Sortie du nucléaire : PS et EELV iront-ils jusqu'au blocage ?

François Hollande et Pierre Moscovici
François Hollande et Pierre Moscovici (MIGUEL MEDINA / AFP)

L'épisode de la primaire terminé, EELV et PS doivent reprendre leurs négociations sur un programme de gouvernement, dans la perspective de la présidentielle, et aussi sur le partage des circonscriptions aux législatives

L'épisode de la primaire terminé, EELV et PS doivent reprendre leurs négociations sur un programme de gouvernement, dans la perspective de la présidentielle, et aussi sur le partage des circonscriptions aux législatives

Cette semaine, des socialistes, proches de François Hollande, ont averti les écologistes qu'ils ne cèderaient pas à leur "diktat" sur la sortie du nucléaire notamment. Outre l'arrêt du projet de l'aéroport Notre-Dame-des-Landes (Loire-Atlantique) et l'adoption de la proportionnelle pour les élections, Europe Ecologie-Les Verts fait de la sortie du nucléaire la condition d'un accord avec le PS, censé aboutir fin novembre.

Depuis l'élection de François Hollande à la primaire socialiste, Eva Joly menace de ne pas participer à un gouvernement socialiste. En visite à Fukushima, la candidate EELV l'a répété : "pas d'accord de gouvernement" sans calendrier de sortie du nucléaire. "Et comme il n'y a pas de victoire de la gauche sans les écologistes, cela pose problème", a-t-elle dit, ne désespérant pas de rallier le PS à son point de vue. Les équipes de Martine Aubry et de Cécile Duflot avaient bien avancé sur le sujet depuis un an.

"Quelques points difficiles" reconnaît Hollande
Mercredi, le candidat PS, qui prône un passage de la part du nucléaire dans l'électricité produite de 75% à 50% d'ici 2025, a reconnu "quelques points difficiles" dans le travail "déjà bien engagé" entre les deux partis, mais souhaité "que personne ne préjuge du résultat" des négociations qui doivent débuter début novembre.

"Sur le fond, les points de vue sont plus proches qu'il n'y paraît", estime le député et confondateur de Pôle écologique du PS, Christophe Caresche. Il trouve la proposition Hollande "compatible avec une sortie du nucléaire" car elle prévoit "une montée en puissance des énergies renouvelables sans précédent". D'ailleurs, le sénateur Jean-Vincent Placé, conseiller de Mme Duflot, a dit "réserver quelques idées pour rendre compatibles certaines visions du candidat Hollande avec le programme (d'EELV)".

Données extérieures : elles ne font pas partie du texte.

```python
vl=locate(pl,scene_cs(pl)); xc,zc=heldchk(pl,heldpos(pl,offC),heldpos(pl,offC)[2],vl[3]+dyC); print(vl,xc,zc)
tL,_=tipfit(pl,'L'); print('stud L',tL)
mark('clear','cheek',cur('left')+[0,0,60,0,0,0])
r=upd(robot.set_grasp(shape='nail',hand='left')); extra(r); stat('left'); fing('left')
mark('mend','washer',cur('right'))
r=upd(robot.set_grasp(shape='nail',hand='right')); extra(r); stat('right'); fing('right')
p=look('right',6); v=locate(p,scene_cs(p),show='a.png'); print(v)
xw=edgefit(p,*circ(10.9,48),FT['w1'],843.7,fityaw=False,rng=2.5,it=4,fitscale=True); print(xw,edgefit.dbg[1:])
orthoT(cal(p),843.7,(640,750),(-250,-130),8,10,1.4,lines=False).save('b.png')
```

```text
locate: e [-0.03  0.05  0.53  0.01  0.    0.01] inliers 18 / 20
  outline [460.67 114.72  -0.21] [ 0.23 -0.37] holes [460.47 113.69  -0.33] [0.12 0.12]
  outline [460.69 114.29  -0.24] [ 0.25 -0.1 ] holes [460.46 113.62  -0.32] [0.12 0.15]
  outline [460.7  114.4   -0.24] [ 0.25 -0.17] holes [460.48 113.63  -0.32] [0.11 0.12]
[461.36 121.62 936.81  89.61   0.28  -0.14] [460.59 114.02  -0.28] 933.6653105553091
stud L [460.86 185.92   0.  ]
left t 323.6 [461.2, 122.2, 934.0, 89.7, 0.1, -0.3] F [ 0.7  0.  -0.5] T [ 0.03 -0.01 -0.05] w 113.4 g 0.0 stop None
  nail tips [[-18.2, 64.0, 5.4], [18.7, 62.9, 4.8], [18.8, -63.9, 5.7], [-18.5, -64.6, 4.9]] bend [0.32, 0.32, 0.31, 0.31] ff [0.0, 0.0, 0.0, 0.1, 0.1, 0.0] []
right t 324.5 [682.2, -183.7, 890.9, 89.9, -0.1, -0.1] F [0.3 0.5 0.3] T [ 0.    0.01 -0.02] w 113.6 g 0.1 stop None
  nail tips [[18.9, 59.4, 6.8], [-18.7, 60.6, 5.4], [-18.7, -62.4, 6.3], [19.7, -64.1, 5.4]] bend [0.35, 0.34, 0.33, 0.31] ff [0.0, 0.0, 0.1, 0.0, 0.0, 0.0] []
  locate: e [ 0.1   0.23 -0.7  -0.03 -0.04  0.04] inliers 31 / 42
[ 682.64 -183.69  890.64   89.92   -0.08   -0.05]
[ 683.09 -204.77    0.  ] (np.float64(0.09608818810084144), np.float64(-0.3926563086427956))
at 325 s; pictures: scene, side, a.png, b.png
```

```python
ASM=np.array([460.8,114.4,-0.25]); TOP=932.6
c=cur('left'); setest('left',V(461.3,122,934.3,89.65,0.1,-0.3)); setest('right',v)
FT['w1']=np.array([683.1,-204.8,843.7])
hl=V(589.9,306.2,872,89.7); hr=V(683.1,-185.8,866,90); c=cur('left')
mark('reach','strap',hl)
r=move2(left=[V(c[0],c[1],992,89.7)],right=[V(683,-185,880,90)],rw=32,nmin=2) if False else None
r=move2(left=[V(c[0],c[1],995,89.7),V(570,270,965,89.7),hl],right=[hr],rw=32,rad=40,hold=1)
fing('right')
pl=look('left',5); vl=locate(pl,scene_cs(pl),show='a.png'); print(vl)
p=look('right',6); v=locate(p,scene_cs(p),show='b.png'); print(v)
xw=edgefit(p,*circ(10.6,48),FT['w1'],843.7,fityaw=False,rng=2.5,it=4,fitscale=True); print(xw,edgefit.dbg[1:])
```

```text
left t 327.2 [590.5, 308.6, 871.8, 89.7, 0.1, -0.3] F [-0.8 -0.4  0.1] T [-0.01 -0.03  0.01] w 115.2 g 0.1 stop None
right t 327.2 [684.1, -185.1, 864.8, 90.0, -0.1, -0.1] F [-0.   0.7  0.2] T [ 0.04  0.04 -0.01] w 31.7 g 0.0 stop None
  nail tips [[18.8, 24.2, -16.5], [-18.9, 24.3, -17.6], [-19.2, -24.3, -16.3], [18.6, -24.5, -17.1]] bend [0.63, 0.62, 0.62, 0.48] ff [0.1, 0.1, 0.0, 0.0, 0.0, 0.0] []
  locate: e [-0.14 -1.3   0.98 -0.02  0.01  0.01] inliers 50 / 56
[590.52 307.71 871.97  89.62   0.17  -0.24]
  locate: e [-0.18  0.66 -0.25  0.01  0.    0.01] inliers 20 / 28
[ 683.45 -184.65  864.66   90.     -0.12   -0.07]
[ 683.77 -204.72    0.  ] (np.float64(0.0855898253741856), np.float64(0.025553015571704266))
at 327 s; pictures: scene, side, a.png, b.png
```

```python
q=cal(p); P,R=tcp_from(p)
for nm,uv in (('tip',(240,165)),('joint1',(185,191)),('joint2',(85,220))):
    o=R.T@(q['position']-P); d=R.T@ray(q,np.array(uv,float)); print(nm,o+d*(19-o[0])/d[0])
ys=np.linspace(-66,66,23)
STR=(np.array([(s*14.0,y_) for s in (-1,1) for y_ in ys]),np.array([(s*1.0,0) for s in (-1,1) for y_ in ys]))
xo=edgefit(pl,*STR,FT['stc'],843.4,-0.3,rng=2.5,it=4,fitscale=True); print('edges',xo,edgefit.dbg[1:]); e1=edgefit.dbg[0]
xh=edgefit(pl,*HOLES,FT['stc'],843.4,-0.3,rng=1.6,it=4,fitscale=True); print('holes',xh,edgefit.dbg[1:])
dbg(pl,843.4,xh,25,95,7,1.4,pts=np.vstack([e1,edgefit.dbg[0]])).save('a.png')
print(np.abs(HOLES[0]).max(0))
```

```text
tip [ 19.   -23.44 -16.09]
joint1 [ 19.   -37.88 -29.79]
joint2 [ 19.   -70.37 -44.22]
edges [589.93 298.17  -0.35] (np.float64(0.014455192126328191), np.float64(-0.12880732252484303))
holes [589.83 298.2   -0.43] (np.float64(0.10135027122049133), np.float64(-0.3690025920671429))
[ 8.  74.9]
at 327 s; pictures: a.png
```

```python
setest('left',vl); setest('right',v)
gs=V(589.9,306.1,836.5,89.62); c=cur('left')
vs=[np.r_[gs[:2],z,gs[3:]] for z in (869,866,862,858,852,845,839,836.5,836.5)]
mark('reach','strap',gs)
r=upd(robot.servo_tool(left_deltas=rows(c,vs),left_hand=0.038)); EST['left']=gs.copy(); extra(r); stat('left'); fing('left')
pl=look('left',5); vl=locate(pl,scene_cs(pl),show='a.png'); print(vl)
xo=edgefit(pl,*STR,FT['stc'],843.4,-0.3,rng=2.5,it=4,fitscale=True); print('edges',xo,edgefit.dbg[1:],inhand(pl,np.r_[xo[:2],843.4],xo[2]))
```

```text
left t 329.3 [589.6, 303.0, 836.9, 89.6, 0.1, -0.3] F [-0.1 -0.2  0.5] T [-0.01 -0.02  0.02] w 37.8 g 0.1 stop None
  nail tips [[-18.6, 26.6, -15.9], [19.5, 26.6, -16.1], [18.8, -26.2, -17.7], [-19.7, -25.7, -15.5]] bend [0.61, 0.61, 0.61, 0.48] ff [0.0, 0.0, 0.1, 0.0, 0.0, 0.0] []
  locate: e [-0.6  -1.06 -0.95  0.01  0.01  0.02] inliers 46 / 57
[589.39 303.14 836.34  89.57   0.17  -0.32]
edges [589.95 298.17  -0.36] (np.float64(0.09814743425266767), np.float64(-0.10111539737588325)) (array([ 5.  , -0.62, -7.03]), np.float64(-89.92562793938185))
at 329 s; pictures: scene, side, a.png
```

Quelles conséquences sur les législatives ?
Denis Baupin, négociateur EELV, est catégorique : "s'il faut renoncer à nos convictions pour avoir des députés, il n'y aura pas de députés, c'est clair". L'avis est plus nuancé du côté des écologistes. Pour David Cormand, secrétaire national aux élections à EELV, "il faut assumer une alliance à vocation majoritaire pour battre Nicolas Sarkozy sur un minimum de dénominateurs communs qui justifie une alliance aux législatives", mais "on ne peut pas accepter d'être dans un gouvernement si la sortie du nucléaire n'est pas actée".

L'ambition d'EELV est d'obtenir une trentaine de députés à l'Assemblée si la gauche gagne. Alors que le bureau national du PS a repoussé, mercredi, à fin novembre le dépôt des candidatures aux élections législatives, le sénateur André Vallini, proche de François Hollande, précise : le PS cèdera des circonscriptions mais "à la hauteur de ce que représentent" les Verts, "pas forcément à la hauteur de leurs attentes". Allusion aux derniers sondages qui créditent Eva Joly de 3% d'intentions de vote, qui n'inquiètent pas le parti.

Prenant le temps de passer en revue l'avancée des discussions avec les écologistes, François Hollande a dit souhaiter "un bon accord" et ce, "avant la fin de l'année". Mais, a-t-il prévenu, '"accord de gouvernement et accord éléctoral sur les circonscriptions son liés".